The sales boomed even more that they expected or were prepared for. That latter point became an issue as a bottleneck happened in their supply chain that greatly effected their earnings. That, in turn, cased that Pandemic High to drop to a Pandemic Low of $83.81, which is where it is currently trading.

One of the big errors that that Peloton made was they moved away from their core product – the bike – to add a treadmill to their product line. There’s a surface logic to the move. It’s more exercise equipment and they are trying to reach all aspect s of what is a limited market. Not everyone wants big, clunky exercise machines in their home. So, you might not want to lose the running crowd to keep the bike crowd around.

But, if you’re going to do that you need to do it well and, as stated, they did not. They simply aren’t getting  the equipment to people.

And, then their was the recall. A tragedy in which a child died caused Peloton to recall their entire treadmill line. Companies can overcome issues like this, but when you combine it with the other issue they are having you have to start to worry that this is a single beat company that just happened to come of age at a time when it’s distinguisher is unequally positioned to take advantage of a once-in-a-lifetime global pandemic.

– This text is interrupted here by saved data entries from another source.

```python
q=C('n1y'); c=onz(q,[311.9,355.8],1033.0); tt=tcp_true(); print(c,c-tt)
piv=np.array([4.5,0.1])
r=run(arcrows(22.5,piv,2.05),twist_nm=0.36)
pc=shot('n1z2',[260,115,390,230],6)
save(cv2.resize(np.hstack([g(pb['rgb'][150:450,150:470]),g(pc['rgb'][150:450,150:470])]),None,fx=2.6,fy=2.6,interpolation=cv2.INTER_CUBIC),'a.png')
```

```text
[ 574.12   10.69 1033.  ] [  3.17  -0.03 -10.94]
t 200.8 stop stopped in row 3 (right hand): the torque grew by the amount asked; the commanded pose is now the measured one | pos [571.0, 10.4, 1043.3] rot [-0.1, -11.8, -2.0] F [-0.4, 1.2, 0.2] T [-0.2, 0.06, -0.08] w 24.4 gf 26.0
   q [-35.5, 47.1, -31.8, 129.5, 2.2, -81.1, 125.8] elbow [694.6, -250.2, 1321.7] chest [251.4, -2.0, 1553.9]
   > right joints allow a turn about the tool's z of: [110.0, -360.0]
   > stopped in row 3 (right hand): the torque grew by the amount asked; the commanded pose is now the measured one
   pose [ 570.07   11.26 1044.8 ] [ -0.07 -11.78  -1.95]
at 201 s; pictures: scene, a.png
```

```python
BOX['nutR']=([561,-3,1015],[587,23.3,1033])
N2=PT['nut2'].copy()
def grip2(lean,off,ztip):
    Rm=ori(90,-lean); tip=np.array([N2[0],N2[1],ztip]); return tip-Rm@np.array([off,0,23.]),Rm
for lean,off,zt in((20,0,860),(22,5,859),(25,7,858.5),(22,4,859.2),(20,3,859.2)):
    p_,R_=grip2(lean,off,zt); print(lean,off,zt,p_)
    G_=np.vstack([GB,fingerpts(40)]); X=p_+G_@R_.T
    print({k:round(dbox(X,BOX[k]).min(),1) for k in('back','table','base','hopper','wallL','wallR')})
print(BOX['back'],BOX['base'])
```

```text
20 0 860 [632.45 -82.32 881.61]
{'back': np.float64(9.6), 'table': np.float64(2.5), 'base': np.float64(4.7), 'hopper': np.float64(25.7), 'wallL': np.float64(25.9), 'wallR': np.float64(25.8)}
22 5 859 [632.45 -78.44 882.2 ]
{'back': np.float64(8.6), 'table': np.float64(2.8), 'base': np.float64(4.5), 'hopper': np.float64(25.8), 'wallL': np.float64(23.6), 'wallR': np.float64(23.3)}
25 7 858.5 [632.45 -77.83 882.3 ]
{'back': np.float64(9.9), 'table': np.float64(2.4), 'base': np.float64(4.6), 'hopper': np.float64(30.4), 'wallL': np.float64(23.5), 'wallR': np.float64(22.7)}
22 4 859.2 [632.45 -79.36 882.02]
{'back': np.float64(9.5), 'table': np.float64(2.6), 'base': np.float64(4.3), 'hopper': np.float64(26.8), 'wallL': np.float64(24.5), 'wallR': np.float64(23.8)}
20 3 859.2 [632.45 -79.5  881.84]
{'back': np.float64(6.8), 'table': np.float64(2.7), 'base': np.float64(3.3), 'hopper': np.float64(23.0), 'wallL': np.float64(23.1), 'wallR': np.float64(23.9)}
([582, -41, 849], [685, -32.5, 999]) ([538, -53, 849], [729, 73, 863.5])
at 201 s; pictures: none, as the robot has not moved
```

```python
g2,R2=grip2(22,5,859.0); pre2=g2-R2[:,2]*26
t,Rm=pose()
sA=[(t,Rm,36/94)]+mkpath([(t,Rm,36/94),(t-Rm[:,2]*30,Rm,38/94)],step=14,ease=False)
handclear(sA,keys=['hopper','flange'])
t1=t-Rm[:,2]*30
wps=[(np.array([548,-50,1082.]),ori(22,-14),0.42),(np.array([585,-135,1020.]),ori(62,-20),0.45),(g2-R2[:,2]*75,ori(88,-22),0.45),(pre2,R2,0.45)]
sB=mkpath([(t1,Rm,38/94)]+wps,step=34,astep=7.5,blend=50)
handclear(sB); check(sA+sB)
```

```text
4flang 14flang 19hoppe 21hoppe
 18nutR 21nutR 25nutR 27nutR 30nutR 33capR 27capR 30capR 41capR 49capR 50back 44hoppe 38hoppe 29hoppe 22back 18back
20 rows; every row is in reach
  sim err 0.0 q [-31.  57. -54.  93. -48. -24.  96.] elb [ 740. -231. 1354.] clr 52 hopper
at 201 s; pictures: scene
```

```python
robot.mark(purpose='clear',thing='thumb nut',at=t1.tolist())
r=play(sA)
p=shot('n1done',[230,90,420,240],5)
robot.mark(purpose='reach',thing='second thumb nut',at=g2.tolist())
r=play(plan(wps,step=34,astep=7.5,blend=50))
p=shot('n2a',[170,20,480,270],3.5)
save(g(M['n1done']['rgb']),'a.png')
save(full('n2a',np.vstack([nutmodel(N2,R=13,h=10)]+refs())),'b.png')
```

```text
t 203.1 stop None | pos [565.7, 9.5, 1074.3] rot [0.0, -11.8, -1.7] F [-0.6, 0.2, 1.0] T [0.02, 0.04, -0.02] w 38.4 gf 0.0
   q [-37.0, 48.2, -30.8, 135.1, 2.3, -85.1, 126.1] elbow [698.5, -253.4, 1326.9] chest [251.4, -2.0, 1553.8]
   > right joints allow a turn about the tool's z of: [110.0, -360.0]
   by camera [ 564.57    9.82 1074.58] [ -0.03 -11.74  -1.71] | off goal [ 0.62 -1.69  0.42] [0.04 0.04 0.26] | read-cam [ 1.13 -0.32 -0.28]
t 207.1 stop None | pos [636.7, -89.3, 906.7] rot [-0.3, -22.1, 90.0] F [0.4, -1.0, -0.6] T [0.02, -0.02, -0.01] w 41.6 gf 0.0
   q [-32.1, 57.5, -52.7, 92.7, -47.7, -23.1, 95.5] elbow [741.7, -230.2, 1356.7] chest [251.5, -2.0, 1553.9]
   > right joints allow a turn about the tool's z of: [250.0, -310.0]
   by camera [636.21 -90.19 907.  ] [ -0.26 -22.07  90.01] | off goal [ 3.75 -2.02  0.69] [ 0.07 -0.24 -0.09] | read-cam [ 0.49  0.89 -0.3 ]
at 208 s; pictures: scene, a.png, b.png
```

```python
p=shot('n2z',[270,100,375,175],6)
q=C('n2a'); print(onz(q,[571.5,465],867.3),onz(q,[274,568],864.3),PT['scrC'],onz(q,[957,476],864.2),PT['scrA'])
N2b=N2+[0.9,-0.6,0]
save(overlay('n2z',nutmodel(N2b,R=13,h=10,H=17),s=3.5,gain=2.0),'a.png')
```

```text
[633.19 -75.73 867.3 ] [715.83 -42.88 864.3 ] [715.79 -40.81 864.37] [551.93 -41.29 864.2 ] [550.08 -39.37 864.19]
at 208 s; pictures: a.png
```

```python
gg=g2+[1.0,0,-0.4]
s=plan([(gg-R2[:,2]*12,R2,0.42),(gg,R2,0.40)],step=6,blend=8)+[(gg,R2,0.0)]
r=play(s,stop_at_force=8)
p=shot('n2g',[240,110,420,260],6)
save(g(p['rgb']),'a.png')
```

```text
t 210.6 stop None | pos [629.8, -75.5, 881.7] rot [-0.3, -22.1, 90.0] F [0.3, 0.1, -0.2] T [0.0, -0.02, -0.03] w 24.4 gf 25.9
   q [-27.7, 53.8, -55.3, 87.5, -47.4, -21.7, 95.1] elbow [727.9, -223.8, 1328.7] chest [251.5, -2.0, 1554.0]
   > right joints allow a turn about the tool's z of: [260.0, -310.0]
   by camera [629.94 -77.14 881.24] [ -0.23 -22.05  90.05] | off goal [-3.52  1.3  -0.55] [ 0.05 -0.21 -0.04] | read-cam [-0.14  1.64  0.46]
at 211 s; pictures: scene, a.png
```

That we’re not out of yet, but will be soon.  

Less certain is whether Peloton can get out of its slump. The blunt truth is there is likely a ceiling to their market and that their first attempt to diversify resulted in a full re-call during a tie when they were still trying to geta handle on the growth that they were experiencing.

They might. No crystal ball here, but there are red flags.

In the end it’s just an exercise bike and people that like to go to the gym are probably going to want to go to the gym again when they can.